The National Business Aviation Association, meanwhile, is hearing similar concerns, as well as concerns about the halting of FAA knowledge testing and check rides. This is creating scheduling issues and delays for certain organizations, the association said. Another complaint that has surfaced involves the ability to obtain decals from the U.S. Customs and Border Protection agency. But CBP is accepting receipts that show a decal has been ordered.

As for the manufacturers, the General Aviation Manufacturers Association was reaching out to members to assess the ramifications. One area of relief is the ability to register aircraft, something that had ceased in past shutdowns and caused delays in millions of aircraft transactions. However, a Gulfstream Aerospace spokeswoman noted, “The FAA is an important partner in what we do, so we’re watching the situation closely.”

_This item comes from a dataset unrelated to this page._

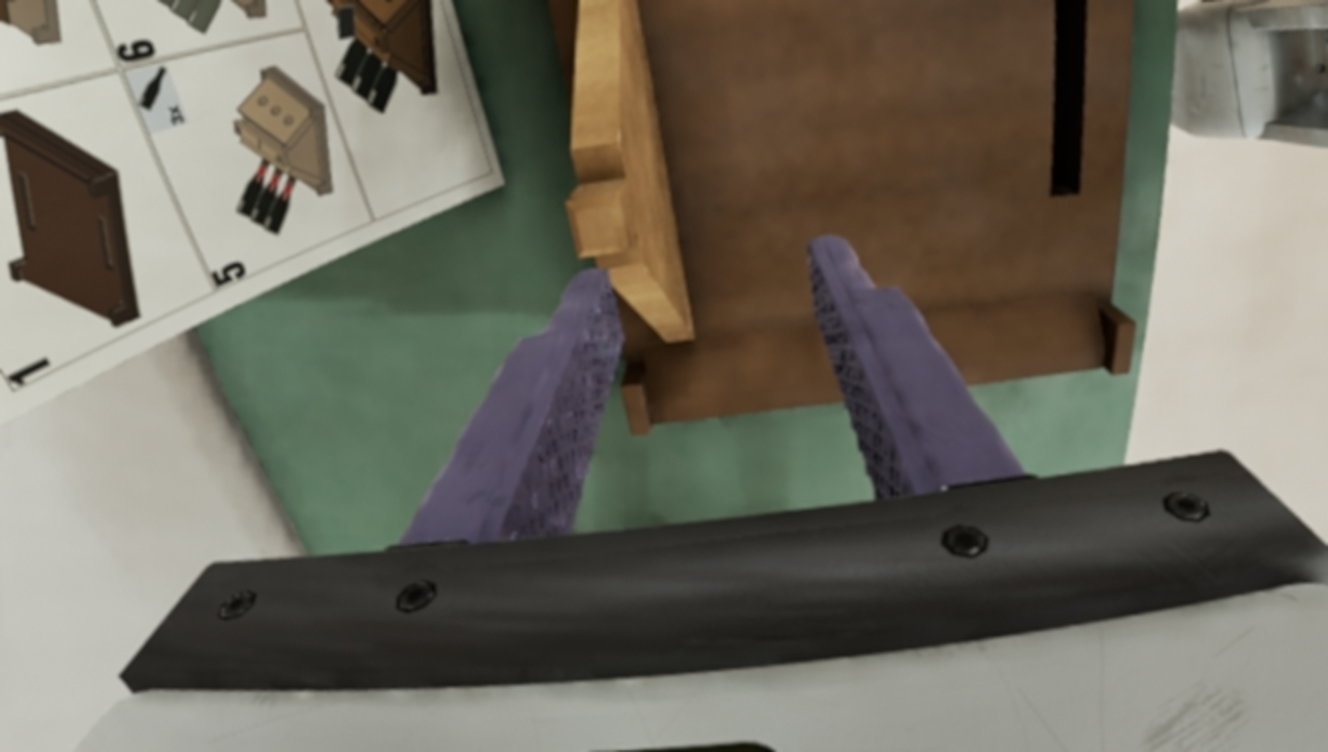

Gulfstream is in the final throes of certifying its G600 and had anticipated type approval by the end of 2018. It is unclear what activity is ongoing in that area since the FAA said it would continue “limited” certification activity.

While air traffic controllers have remained on the job, the National Air Traffic Controllers Association called the shutdown unacceptable and warned that it is hampering training at a point where there are fewer fully trained controllers on the job than at any point in the last 30 years. The FAA training academy in Oklahoma City is among the activities suspended.

“This staffing crisis is negatively affecting the National Airspace System, and the shutdown almost certainly will make a bad situation worse,” NATCA president Paul Rinaldi said. “Even before the shutdown, controllers have needed to work longer and harder to make up for the staffing shortfall.”